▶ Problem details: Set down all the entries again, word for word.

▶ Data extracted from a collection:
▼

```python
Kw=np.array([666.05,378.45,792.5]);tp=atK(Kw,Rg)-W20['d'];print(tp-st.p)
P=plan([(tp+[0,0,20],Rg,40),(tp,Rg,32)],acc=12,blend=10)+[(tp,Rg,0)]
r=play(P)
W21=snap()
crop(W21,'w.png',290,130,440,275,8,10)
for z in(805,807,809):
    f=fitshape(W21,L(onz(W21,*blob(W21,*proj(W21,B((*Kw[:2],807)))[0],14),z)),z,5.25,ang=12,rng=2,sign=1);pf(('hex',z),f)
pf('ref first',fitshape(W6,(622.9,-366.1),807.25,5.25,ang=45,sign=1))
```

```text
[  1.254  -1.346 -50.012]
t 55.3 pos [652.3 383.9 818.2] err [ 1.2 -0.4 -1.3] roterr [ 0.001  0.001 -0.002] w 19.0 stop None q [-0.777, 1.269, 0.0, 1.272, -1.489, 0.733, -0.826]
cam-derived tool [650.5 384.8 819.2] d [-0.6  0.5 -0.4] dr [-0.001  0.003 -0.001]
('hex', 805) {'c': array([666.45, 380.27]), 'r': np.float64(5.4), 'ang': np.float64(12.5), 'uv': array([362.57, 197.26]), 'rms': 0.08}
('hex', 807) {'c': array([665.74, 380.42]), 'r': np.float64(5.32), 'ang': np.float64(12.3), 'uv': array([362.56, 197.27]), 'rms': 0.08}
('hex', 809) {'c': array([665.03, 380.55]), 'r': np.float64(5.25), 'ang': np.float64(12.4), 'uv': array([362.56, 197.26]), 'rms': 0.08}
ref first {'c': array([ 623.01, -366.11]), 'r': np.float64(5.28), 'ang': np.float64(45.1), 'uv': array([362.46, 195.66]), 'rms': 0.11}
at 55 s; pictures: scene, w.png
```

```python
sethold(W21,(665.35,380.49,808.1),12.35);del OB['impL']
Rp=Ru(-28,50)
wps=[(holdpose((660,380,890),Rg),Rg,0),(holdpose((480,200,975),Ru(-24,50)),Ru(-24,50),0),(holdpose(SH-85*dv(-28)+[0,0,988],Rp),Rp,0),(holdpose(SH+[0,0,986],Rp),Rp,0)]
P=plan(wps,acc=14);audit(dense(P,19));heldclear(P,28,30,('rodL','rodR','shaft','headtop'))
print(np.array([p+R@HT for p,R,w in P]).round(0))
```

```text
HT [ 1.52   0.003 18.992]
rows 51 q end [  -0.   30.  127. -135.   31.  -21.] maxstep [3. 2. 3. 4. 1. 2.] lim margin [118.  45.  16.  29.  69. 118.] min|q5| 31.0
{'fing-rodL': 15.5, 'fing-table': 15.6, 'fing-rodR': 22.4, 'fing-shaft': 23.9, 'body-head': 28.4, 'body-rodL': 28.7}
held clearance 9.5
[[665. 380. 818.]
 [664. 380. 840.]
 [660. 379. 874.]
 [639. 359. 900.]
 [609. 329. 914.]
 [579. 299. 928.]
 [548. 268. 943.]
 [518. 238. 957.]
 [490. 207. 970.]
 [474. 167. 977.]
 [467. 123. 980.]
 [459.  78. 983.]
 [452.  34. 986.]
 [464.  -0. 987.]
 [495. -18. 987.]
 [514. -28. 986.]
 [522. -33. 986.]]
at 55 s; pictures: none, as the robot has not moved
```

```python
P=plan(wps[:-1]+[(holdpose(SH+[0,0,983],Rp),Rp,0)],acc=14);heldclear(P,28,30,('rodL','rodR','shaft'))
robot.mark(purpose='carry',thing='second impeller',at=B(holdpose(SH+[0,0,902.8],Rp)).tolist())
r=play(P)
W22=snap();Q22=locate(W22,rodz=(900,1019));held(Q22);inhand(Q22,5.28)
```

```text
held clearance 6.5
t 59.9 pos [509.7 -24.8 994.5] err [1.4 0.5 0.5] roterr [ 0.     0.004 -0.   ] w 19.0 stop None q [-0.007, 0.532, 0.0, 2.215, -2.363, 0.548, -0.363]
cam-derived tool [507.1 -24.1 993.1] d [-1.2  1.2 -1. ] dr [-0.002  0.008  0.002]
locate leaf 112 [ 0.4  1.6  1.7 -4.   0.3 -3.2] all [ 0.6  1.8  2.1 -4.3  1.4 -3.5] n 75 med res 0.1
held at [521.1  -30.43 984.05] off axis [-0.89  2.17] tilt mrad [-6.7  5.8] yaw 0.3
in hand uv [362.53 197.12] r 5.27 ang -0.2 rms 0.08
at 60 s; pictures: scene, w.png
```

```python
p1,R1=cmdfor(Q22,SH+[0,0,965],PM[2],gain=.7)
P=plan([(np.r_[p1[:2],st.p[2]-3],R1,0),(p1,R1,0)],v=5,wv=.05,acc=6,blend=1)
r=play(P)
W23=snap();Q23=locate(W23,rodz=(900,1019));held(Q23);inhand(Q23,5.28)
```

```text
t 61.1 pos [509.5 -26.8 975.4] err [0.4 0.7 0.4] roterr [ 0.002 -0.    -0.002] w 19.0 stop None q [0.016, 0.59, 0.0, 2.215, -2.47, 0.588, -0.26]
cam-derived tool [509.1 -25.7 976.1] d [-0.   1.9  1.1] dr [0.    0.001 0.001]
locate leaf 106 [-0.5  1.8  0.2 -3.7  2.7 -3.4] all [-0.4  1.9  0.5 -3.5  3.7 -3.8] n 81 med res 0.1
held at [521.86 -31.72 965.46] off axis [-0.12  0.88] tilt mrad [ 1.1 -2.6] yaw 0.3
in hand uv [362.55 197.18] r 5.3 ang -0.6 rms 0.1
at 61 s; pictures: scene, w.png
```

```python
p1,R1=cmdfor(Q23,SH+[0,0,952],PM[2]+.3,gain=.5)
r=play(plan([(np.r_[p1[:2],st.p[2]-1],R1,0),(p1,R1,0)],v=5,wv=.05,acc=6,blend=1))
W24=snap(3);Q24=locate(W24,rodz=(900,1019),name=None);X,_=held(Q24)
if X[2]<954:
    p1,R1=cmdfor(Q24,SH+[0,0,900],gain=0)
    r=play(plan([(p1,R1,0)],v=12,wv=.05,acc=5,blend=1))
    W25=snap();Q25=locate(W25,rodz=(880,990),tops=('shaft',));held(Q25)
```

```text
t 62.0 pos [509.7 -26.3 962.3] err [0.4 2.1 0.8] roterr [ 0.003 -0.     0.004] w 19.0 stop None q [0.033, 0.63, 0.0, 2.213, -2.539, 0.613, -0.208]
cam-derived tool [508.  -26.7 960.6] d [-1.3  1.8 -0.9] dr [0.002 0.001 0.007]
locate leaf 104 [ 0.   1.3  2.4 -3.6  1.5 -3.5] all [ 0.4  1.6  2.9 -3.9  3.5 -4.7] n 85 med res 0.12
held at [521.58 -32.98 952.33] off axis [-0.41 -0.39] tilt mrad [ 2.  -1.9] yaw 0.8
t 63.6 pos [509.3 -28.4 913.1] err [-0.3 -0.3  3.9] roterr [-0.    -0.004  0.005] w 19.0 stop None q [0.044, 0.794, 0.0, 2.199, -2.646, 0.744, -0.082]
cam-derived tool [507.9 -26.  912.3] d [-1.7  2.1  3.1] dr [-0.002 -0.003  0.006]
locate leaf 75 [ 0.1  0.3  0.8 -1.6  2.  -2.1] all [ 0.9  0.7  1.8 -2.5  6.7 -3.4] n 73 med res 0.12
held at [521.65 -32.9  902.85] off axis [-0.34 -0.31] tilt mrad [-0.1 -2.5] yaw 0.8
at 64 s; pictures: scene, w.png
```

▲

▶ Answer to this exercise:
```python
Kw=np.array([666.05,378.45,792.5]);tp=atK(Kw,Rg)-W20['d'];print(tp-st.p)
P=plan([(tp+[0,0,20],Rg,40),(tp,Rg,32)],acc=12,blend=10)+[(tp,Rg,0)]
r=play(P)
W21=snap()
crop(W21,'w.png',290,130,440,275,8,10)
for z in(805,807,809):
    f=fitshape(W21,L(onz(W21,*blob(W21,*proj(W21,B((*Kw[:2],807)))[0],14),z)),z,5.25,ang=12,rng=2,sign=1);pf(('hex',z),f)
pf('ref first',fitshape(W6,(622.9,-366.1),807.25,5.25,ang=45,sign=1))
```

```text
[  1.254  -1.346 -50.012]
t 55.3 pos [652.3 383.9 818.2] err [ 1.2 -0.4 -1.3] roterr [ 0.001  0.001 -0.002] w 19.0 stop None q [-0.777, 1.269, 0.0, 1.272, -1.489, 0.733, -0.826]
cam-derived tool [650.5 384.8 819.2] d [-0.6  0.5 -0.4] dr [-0.001  0.003 -0.001]
('hex', 805) {'c': array([666.45, 380.27]), 'r': np.float64(5.4), 'ang': np.float64(12.5), 'uv': array([362.57, 197.26]), 'rms': 0.08}
('hex', 807) {'c': array([665.74, 380.42]), 'r': np.float64(5.32), 'ang': np.float64(12.3), 'uv': array([362.56, 197.27]), 'rms': 0.08}
('hex', 809) {'c': array([665.03, 380.55]), 'r': np.float64(5.25), 'ang': np.float64(12.4), 'uv': array([362.56, 197.26]), 'rms': 0.08}
ref first {'c': array([ 623.01, -366.11]), 'r': np.float64(5.28), 'ang': np.float64(45.1), 'uv': array([362.46, 195.66]), 'rms': 0.11}
at 55 s; pictures: scene, w.png
```

```python
sethold(W21,(665.35,380.49,808.1),12.35);del OB['impL']
Rp=Ru(-28,50)
wps=[(holdpose((660,380,890),Rg),Rg,0),(holdpose((480,200,975),Ru(-24,50)),Ru(-24,50),0),(holdpose(SH-85*dv(-28)+[0,0,988],Rp),Rp,0),(holdpose(SH+[0,0,986],Rp),Rp,0)]
P=plan(wps,acc=14);audit(dense(P,19));heldclear(P,28,30,('rodL','rodR','shaft','headtop'))
print(np.array([p+R@HT for p,R,w in P]).round(0))
```

```text
HT [ 1.52   0.003 18.992]
rows 51 q end [  -0.   30.  127. -135.   31.  -21.] maxstep [3. 2. 3. 4. 1. 2.] lim margin [118.  45.  16.  29.  69. 118.] min|q5| 31.0
{'fing-rodL': 15.5, 'fing-table': 15.6, 'fing-rodR': 22.4, 'fing-shaft': 23.9, 'body-head': 28.4, 'body-rodL': 28.7}
held clearance 9.5
[[665. 380. 818.]
 [664. 380. 840.]
 [660. 379. 874.]
 [639. 359. 900.]
 [609. 329. 914.]
 [579. 299. 928.]
 [548. 268. 943.]
 [518. 238. 957.]
 [490. 207. 970.]
 [474. 167. 977.]
 [467. 123. 980.]
 [459.  78. 983.]
 [452.  34. 986.]
 [464.  -0. 987.]
 [495. -18. 987.]
 [514. -28. 986.]
 [522. -33. 986.]]
at 55 s; pictures: none, as the robot has not moved
```

```python
P=plan(wps[:-1]+[(holdpose(SH+[0,0,983],Rp),Rp,0)],acc=14);heldclear(P,28,30,('rodL','rodR','shaft'))
robot.mark(purpose='carry',thing='second impeller',at=B(holdpose(SH+[0,0,902.8],Rp)).tolist())
r=play(P)
W22=snap();Q22=locate(W22,rodz=(900,1019));held(Q22);inhand(Q22,5.28)
```

```text
held clearance 6.5
t 59.9 pos [509.7 -24.8 994.5] err [1.4 0.5 0.5] roterr [ 0.     0.004 -0.   ] w 19.0 stop None q [-0.007, 0.532, 0.0, 2.215, -2.363, 0.548, -0.363]
cam-derived tool [507.1 -24.1 993.1] d [-1.2  1.2 -1. ] dr [-0.002  0.008  0.002]
locate leaf 112 [ 0.4  1.6  1.7 -4.   0.3 -3.2] all [ 0.6  1.8  2.1 -4.3  1.4 -3.5] n 75 med res 0.1
held at [521.1  -30.43 984.05] off axis [-0.89  2.17] tilt mrad [-6.7  5.8] yaw 0.3
in hand uv [362.53 197.12] r 5.27 ang -0.2 rms 0.08
at 60 s; pictures: scene, w.png
```

```python
p1,R1=cmdfor(Q22,SH+[0,0,965],PM[2],gain=.7)
P=plan([(np.r_[p1[:2],st.p[2]-3],R1,0),(p1,R1,0)],v=5,wv=.05,acc=6,blend=1)
r=play(P)
W23=snap();Q23=locate(W23,rodz=(900,1019));held(Q23);inhand(Q23,5.28)
```

```text
t 61.1 pos [509.5 -26.8 975.4] err [0.4 0.7 0.4] roterr [ 0.002 -0.    -0.002] w 19.0 stop None q [0.016, 0.59, 0.0, 2.215, -2.47, 0.588, -0.26]
cam-derived tool [509.1 -25.7 976.1] d [-0.   1.9  1.1] dr [0.    0.001 0.001]
locate leaf 106 [-0.5  1.8  0.2 -3.7  2.7 -3.4] all [-0.4  1.9  0.5 -3.5  3.7 -3.8] n 81 med res 0.1
held at [521.86 -31.72 965.46] off axis [-0.12  0.88] tilt mrad [ 1.1 -2.6] yaw 0.3
in hand uv [362.55 197.18] r 5.3 ang -0.6 rms 0.1
at 61 s; pictures: scene, w.png
```

```python
p1,R1=cmdfor(Q23,SH+[0,0,952],PM[2]+.3,gain=.5)
r=play(plan([(np.r_[p1[:2],st.p[2]-1],R1,0),(p1,R1,0)],v=5,wv=.05,acc=6,blend=1))
W24=snap(3);Q24=locate(W24,rodz=(900,1019),name=None);X,_=held(Q24)
if X[2]<954:
    p1,R1=cmdfor(Q24,SH+[0,0,900],gain=0)
    r=play(plan([(p1,R1,0)],v=12,wv=.05,acc=5,blend=1))
    W25=snap();Q25=locate(W25,rodz=(880,990),tops=('shaft',));held(Q25)
```

```text
t 62.0 pos [509.7 -26.3 962.3] err [0.4 2.1 0.8] roterr [ 0.003 -0.     0.004] w 19.0 stop None q [0.033, 0.63, 0.0, 2.213, -2.539, 0.613, -0.208]
cam-derived tool [508.  -26.7 960.6] d [-1.3  1.8 -0.9] dr [0.002 0.001 0.007]
locate leaf 104 [ 0.   1.3  2.4 -3.6  1.5 -3.5] all [ 0.4  1.6  2.9 -3.9  3.5 -4.7] n 85 med res 0.12
held at [521.58 -32.98 952.33] off axis [-0.41 -0.39] tilt mrad [ 2.  -1.9] yaw 0.8
t 63.6 pos [509.3 -28.4 913.1] err [-0.3 -0.3  3.9] roterr [-0.    -0.004  0.005] w 19.0 stop None q [0.044, 0.794, 0.0, 2.199, -2.646, 0.744, -0.082]
cam-derived tool [507.9 -26.  912.3] d [-1.7  2.1  3.1] dr [-0.002 -0.003  0.006]
locate leaf 75 [ 0.1  0.3  0.8 -1.6  2.  -2.1] all [ 0.9  0.7  1.8 -2.5  6.7 -3.4] n 73 med res 0.12
held at [521.65 -32.9  902.85] off axis [-0.34 -0.31] tilt mrad [-0.1 -2.5] yaw 0.8
at 64 s; pictures: scene, w.png
```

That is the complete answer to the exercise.